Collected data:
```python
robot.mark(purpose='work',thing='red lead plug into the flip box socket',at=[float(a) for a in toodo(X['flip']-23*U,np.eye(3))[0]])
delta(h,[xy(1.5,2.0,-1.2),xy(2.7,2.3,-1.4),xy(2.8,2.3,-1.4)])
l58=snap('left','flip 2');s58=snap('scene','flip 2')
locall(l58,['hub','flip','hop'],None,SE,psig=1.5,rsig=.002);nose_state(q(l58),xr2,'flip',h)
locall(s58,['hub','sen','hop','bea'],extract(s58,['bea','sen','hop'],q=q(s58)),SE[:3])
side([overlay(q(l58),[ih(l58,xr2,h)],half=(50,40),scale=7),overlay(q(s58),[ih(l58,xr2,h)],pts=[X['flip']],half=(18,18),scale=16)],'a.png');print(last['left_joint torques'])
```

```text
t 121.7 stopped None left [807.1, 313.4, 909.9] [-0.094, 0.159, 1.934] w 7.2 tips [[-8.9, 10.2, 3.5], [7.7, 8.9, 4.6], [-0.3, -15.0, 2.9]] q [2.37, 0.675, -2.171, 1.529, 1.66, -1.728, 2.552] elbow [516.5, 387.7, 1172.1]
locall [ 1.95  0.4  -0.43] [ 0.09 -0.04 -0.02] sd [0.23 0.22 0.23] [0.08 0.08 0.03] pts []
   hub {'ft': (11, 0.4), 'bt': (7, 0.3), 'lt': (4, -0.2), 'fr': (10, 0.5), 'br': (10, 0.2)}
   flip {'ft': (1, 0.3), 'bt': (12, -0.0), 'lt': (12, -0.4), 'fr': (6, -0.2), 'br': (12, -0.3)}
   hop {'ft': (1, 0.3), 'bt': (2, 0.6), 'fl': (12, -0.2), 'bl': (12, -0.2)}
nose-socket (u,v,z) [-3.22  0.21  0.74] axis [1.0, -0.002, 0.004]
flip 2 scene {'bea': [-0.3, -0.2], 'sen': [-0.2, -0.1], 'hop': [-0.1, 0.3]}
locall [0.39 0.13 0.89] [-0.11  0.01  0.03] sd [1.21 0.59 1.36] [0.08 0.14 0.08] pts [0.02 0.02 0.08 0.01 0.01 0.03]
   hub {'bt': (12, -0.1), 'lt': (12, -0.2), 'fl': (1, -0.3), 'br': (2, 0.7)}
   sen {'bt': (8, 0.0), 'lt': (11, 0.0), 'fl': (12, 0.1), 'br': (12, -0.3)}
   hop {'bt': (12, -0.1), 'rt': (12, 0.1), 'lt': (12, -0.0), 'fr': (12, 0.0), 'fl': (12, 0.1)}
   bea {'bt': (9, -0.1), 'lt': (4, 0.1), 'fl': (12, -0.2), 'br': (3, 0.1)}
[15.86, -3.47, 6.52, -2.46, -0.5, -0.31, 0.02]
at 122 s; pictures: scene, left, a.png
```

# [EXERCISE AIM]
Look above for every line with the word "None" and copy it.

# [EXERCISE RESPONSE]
locall(l58,['hub','flip','hop'],None,SE,psig=1.5,rsig=.002);nose_state(q(l58),xr2,'flip',h)
t 121.7 stopped None left [807.1, 313.4, 909.9] [-0.094, 0.159, 1.934] w 7.2 tips [[-8.9, 10.2, 3.5], [7.7, 8.9, 4.6], [-0.3, -15.0, 2.9]] q [2.37, 0.675, -2.171, 1.529, 1.66, -1.728, 2.552] elbow [516.5, 387.7, 1172.1]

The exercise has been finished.